Linda Thomas-Greenfield, the Biden administration’s nominee for ambassador to the United Nations, also said publicly on 27 May that the Chinese Communist Party is a strategic adversary of the United States, a challenge to U.S. Security, values and way of Life, and a threat to its neighbors and the world.

In his nomination hearing, new Secretary of State John Blinken also said that former President Trump was right to take a tough stance against the Chinese Communist Party and agreed with Pompeo‘s decision to find the Chinese Communist Party guilty of “genocide” in Xinjiang.

U.S. Defense Secretary Lloyd Austin has also said that the Chinese Communist Party is the biggest challenge to the United States and will focus its strategy on Asia, especially the Chinese Communist Party.
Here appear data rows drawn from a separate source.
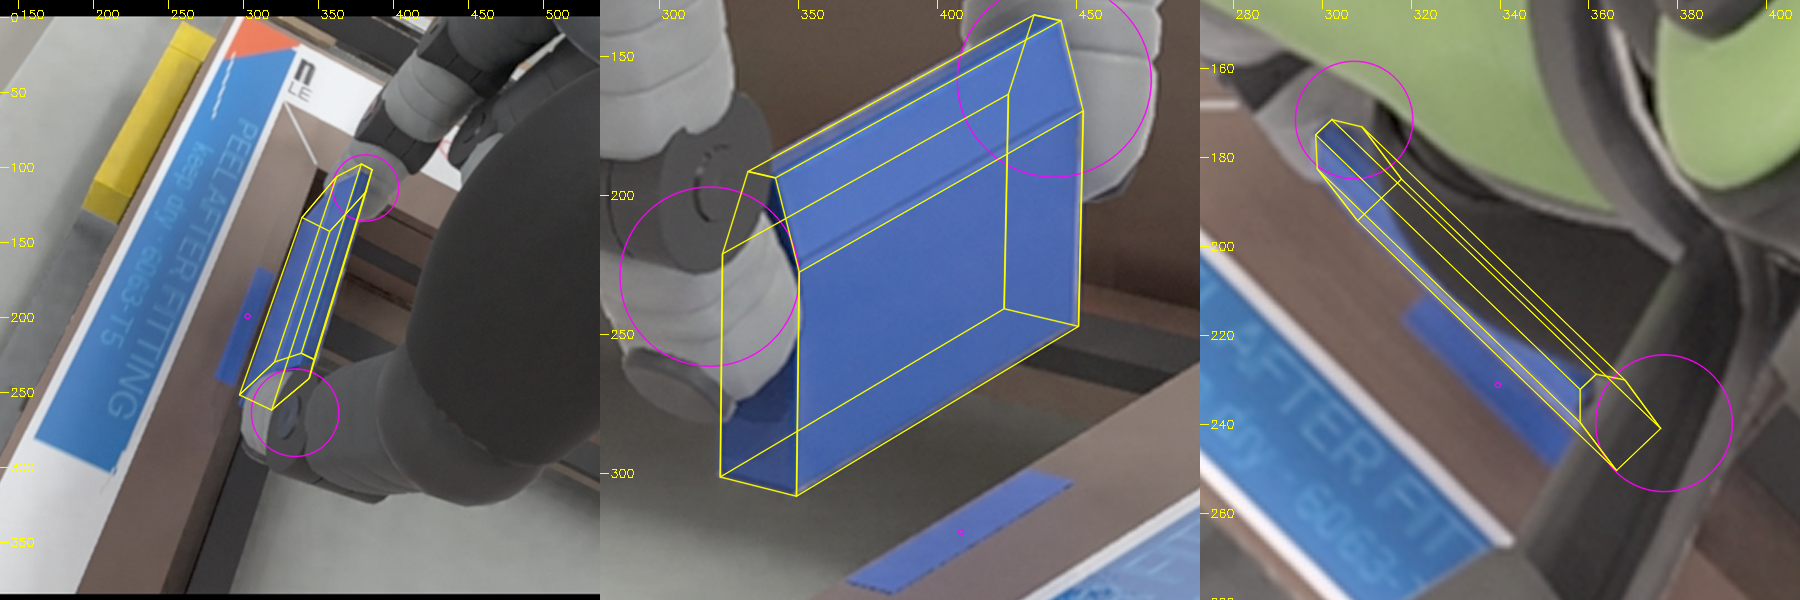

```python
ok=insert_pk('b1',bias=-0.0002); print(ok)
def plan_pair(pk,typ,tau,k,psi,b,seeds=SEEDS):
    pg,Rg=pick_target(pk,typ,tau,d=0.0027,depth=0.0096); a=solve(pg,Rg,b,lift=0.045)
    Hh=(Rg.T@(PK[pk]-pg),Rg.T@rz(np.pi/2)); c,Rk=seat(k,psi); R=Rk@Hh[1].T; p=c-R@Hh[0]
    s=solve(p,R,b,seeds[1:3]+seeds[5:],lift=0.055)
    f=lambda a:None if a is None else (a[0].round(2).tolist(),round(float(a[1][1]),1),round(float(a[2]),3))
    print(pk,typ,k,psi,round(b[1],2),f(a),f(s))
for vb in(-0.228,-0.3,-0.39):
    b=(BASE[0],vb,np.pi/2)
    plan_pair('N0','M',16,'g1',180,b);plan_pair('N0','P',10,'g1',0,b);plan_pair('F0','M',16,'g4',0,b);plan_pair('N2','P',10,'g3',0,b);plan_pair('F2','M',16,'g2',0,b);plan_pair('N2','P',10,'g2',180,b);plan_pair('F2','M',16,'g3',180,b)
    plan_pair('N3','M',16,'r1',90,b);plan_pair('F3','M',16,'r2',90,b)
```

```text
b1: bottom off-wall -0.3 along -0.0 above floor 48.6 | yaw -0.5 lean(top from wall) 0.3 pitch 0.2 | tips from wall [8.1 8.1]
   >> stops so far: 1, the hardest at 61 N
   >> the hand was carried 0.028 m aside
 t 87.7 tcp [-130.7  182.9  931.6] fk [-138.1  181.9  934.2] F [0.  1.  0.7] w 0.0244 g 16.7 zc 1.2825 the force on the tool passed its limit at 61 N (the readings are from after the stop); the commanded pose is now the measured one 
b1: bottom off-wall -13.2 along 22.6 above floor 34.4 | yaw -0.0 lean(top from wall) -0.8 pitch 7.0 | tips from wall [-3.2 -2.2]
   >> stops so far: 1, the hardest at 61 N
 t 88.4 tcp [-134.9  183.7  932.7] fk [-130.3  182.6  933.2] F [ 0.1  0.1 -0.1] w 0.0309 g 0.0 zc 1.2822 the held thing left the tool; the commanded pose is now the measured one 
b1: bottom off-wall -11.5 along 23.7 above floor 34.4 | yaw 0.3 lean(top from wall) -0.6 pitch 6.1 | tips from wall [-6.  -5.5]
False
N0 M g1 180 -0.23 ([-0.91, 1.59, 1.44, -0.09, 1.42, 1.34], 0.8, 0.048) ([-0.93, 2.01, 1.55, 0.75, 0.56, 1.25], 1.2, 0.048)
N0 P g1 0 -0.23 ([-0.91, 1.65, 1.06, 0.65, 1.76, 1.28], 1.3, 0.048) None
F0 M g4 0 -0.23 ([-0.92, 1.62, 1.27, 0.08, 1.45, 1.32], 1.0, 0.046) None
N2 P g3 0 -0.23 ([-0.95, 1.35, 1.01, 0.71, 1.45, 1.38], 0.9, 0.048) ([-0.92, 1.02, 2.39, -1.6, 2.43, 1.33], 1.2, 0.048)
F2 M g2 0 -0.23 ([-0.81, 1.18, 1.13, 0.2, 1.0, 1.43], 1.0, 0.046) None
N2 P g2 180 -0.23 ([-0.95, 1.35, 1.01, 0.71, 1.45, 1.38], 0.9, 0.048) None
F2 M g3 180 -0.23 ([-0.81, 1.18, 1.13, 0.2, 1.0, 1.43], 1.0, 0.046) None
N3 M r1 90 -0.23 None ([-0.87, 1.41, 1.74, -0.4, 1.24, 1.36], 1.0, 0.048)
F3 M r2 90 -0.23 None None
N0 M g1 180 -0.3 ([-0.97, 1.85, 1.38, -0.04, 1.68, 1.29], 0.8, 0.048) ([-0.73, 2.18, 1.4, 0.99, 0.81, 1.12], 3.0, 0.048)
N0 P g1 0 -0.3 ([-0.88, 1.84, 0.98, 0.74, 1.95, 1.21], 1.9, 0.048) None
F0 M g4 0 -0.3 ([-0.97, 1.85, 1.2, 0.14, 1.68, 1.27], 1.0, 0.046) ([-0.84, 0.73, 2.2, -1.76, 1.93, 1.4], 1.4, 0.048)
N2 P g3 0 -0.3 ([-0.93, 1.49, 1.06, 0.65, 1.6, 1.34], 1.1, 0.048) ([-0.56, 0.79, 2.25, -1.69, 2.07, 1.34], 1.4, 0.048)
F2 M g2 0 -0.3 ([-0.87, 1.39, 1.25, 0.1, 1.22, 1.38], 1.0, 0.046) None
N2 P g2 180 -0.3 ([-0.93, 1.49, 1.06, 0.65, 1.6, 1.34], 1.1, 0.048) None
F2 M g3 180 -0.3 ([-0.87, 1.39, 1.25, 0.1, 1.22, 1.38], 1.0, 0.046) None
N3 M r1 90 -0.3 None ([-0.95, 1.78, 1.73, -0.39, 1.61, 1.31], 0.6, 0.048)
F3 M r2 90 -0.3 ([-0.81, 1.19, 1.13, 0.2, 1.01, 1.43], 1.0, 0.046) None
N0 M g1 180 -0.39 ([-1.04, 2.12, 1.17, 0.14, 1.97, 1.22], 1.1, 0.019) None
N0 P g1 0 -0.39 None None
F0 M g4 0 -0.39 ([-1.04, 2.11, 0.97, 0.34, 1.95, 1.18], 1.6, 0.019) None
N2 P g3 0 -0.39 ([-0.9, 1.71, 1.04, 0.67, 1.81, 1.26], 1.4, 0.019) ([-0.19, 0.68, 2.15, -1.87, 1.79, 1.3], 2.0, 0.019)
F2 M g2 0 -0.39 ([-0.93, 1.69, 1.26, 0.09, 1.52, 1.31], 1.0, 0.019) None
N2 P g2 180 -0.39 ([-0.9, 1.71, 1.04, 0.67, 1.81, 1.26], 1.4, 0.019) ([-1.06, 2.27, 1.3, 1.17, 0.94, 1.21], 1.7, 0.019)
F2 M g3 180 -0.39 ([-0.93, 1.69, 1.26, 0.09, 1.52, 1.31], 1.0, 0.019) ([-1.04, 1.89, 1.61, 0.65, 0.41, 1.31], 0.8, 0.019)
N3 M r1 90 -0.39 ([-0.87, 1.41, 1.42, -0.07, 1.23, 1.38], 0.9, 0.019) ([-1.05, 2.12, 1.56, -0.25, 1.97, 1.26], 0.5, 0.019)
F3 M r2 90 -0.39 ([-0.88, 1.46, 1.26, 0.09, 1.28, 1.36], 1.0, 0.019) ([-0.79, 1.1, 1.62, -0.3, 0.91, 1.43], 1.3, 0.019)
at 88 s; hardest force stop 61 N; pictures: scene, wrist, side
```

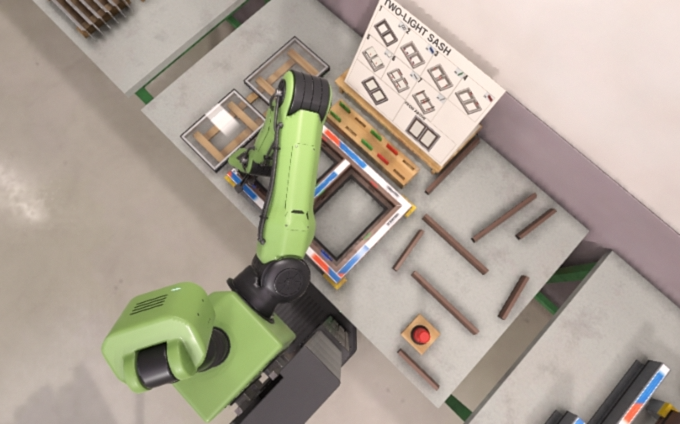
Radio Free Asia cited the analysis of Ye Yaoyuan, chair of the Department of International Studies and Contemporary Languages at the University of St. Thomas, who said that Xi Jinping’s on-air shouting through the “Davos Forum” after Biden took power underscored Beijing‘s eagerness.

He believes that the U.S. sees the CCP as a strategic competitor that will not disappear anytime soon, and that Beijing can only shout now to create space, showing that the CCP has exhausted its tricks.

Ye Yaoyuan said that the CCP has always lived in its own stratosphere of internal and external propaganda, always treating outside criticism and suggestions as malicious prejudice, so the global “suspicion of China” atmosphere will not disappear in a short time.

Another scholar believes that the U.S.-China game has only just begun, and Beijing’s repeated statements may be a sign of anxiety, but both the U.S. and China are testing each other’s reality, and both sides have many sets of scripts.

It is worth noting that after Biden took office, he signed a series of executive orders, while overturning many executive orders of the Trump Administration, Biden signed a new executive order on the 26th, prohibiting the federal government from saying “China virus” (China virus).

Although the earliest outbreak of the Chinese Communist virus was in Wuhan, China, the Biden administration banned the use of the term “China virus,” arguing that it would constitute discrimination against Asian Americans.

In addition, before and after Biden’s visit to Taiwan, Chinese military aircraft harassed Taiwan’s airspace dozens of times in 25 days in a row, and announced an upcoming large-scale military exercise in the South China Sea. However, the Biden administration did not take any substantive counter-attack, but declared that it would adopt “strategic patience” in U.S.-China relations.

The outside world believes that Biden is verbally tough but extremely weak in dealing with the Chinese Communist Party, and it is worth watching whether the so-called “strategic patience” will evolve into a policy of “appeasement” in actual actions.